The Court directed that the reasonable batter would do the following:

18        What would a reasonable competitor do? He would learn how to swing a bat safely and practice that form. He would learn how to safely dispose of his bat after hitting a ball. He would take some notice of where the people were positioned around him when he was batting or otherwise playing the game. He would use proper and well maintained equipment. He would ensure that his bat had a good grip to avoid slippage. He would wear a batting glove to assist with gripping the bat and reducing the chances of accidently losing his grip on the bat.

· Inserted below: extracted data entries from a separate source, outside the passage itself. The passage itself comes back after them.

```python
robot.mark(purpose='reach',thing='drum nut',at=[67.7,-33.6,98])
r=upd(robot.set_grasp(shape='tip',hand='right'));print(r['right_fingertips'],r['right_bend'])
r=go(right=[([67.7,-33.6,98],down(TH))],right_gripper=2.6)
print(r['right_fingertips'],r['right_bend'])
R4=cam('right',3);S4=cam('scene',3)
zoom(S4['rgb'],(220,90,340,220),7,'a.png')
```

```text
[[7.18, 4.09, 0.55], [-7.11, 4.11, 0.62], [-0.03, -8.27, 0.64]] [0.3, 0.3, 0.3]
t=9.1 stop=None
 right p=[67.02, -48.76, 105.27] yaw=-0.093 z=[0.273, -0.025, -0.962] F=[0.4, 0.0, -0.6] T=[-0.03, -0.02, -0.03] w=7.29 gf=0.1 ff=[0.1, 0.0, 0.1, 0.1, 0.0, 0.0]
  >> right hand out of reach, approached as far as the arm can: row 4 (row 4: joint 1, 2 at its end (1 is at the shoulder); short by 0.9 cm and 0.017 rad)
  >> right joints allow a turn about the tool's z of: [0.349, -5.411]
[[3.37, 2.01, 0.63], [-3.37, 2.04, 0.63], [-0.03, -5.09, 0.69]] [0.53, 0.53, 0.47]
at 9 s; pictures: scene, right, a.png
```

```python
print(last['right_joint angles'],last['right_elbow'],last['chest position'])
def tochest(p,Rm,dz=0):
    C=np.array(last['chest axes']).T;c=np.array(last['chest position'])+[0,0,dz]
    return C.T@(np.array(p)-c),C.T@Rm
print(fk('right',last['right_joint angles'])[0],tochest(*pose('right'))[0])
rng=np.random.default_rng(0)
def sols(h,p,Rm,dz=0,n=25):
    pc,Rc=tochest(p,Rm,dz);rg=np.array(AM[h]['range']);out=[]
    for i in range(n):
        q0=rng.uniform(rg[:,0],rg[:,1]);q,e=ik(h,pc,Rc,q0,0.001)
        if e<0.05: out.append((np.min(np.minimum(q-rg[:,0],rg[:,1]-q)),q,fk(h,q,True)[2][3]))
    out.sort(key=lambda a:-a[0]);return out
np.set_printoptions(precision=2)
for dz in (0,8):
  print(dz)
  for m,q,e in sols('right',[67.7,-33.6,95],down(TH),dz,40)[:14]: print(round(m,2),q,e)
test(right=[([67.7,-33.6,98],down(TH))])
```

In this case the batter did all of that.  However, it is also reasonable to expect a batter would have a number of things running through his mind.  In this case the batter’s left hand came off the bat early.  The Court concluded that this was not negligent, and the claim was dismissed:

21        He did nothing different on June 12th, 2010. He was using his regular bat and wearing a batting glove on both hands as he always did. He went to the plate hoping for a hit as was always the case. He knew roughly but not precisely where the umpire and catcher were behind him. He swung, intending to swing the same way as he always did. In fact, he said there was nothing different about his swing that day except that his left or dominant hand came off the bat as he swung around, leaving only his right hand to stop the momentum of the bat which it did not do.

22        While unintentional acts can be negligent, there must still be some failure to take appropriate care in order to find liability. In my opinion, Mr. Lange did not do or fail to do anything reasonably expected of a prudent person taking reasonable care not to injure his or her fellow competitors and so the claim against him is dismissed.